Em África, o principal foco de instabilidade – e de êxodo populacional – ocorreu com o colapso dos esforços de paz no Sudão do Sul. Em 2016, foi dali que saiu a maior parcela de refugiados de todo o mundo, 737 mil pessoas, a maior parte das quais cruzaram a fronteira em busca de refúgio no vizinho Uganda. A hospitalidade do Governo de Kampala transformou a aldeia de Bidi Bidi num dos maiores campos de refugiados do mundo, com cerca de 250 quilómetros quadrados e mais de 250 mil pessoas – todos os que chegam têm direito a uma parcela de terreno e aos materiais necessários para cultivar a terra. O conflito no Sudão do Sul já fez 3,3 milhões de refugiados.
“O mundo parece que ficou incapaz de estabelecer a paz. E assim vemos que velhos conflitos não são resolvidos, enquanto novos focos de conflito rebentam para produzir ainda mais refugiados. Este movimento de deslocação forçada é o símbolo de um estado de guerra que nunca acaba”, lamentou Filippo Grandi. Para o alto comissário, esse é um contexto que exige aos líderes internacionais um maior investimento da promoção da paz e na reconstrução dos países devastados, além, naturalmente, de uma maior abertura no acolhimento de refugiados dentro das suas fronteiras.
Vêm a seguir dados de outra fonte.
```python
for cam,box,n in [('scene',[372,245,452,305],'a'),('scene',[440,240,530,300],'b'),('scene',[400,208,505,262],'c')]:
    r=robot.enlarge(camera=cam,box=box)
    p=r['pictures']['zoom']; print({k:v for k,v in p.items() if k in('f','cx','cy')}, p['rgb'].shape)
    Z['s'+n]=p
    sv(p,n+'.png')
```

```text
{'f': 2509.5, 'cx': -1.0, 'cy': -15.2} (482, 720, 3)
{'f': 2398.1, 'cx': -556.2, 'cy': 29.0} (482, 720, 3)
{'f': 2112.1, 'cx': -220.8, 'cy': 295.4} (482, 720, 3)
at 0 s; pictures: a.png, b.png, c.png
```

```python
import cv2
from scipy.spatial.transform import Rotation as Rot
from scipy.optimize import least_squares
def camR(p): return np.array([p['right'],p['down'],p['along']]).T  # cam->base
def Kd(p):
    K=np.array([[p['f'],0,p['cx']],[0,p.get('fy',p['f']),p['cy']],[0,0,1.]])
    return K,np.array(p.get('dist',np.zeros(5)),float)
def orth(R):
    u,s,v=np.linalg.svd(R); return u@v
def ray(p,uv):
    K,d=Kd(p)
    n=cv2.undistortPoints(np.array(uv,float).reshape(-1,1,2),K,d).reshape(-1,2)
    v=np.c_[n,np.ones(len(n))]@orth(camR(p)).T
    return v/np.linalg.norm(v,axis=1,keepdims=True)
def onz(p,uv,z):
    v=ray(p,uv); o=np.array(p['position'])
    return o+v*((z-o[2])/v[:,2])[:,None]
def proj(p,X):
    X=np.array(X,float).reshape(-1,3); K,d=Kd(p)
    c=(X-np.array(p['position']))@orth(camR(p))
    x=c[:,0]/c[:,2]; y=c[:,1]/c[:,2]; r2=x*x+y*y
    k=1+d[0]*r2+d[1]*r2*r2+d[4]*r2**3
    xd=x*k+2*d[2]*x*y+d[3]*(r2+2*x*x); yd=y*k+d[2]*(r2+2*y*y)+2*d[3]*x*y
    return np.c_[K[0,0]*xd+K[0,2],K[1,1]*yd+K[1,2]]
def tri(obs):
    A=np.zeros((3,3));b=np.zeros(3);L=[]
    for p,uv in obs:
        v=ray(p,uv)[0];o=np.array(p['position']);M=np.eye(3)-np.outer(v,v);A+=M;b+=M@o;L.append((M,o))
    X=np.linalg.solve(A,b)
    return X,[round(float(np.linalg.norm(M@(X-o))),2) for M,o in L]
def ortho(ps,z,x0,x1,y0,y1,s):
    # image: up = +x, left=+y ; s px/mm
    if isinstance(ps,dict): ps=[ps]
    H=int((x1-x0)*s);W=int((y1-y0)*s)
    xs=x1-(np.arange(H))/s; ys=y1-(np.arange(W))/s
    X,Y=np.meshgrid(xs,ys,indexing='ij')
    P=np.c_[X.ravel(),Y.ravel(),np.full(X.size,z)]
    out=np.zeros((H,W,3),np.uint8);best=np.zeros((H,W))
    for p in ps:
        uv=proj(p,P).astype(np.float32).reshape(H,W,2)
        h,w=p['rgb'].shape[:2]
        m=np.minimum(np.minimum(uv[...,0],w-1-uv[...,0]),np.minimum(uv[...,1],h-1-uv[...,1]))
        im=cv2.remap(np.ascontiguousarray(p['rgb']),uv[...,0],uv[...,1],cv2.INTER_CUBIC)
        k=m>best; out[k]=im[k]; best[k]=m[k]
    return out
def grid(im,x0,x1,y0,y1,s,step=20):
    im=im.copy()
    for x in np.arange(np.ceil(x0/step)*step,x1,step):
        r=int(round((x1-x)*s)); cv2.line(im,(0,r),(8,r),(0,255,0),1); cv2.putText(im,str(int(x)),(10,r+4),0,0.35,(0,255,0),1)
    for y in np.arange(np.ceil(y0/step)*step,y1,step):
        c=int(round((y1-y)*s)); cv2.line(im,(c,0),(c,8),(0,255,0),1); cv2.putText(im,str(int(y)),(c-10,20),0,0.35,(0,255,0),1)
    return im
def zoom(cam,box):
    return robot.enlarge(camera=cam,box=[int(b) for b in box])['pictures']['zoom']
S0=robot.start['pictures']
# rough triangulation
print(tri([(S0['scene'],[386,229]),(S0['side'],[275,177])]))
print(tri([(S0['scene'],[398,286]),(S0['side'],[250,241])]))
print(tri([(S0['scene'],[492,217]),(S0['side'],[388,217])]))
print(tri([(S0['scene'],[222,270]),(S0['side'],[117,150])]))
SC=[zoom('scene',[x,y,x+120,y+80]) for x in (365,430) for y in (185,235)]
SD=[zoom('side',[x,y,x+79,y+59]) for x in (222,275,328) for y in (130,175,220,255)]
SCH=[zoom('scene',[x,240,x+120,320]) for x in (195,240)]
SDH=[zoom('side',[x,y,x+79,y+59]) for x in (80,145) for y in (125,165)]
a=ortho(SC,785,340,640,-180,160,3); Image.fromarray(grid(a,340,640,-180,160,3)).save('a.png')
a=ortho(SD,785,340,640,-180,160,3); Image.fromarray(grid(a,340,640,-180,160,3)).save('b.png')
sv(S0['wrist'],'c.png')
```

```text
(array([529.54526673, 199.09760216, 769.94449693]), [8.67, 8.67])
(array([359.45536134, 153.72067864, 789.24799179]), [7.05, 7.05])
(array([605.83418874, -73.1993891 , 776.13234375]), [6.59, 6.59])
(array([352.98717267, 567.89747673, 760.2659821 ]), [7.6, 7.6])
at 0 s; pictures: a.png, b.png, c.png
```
A grande maioria destas populações provenientes de Estados falhados ou em guerra, está a ser recebida em países vizinhos onde as dificuldades são em muitos semelhantes: pobreza, tensões sectárias, etc. De acordo com o relatório anual do ACNUR, divulgado esta segunda-feira, os países em desenvolvimento abrigam 84% dos refugiados do mundo. “Não vejo como podemos pedir aos países com menos recursos, em África, no Médio Oriente e na Ásia, que aceitem receber milhões de refugiados quando os países ricos se recusam a fazê-lo”, criticou Grandi.
Apesar dos números dramáticos, o ritmo de deslocações abrandou ligeiramente em 2016 face ao ano anterior. E no ano passado também se assistiu a um maior movimento de regresso ao local de origem, ou realojamento num país terceiro: 6,5 milhões de deslocados internos voltaram às suas casas, meio milhão de refugiados regressaram aos seus países e cerca de 190 mil candidatos a asilo foram reinstalados em 37 países.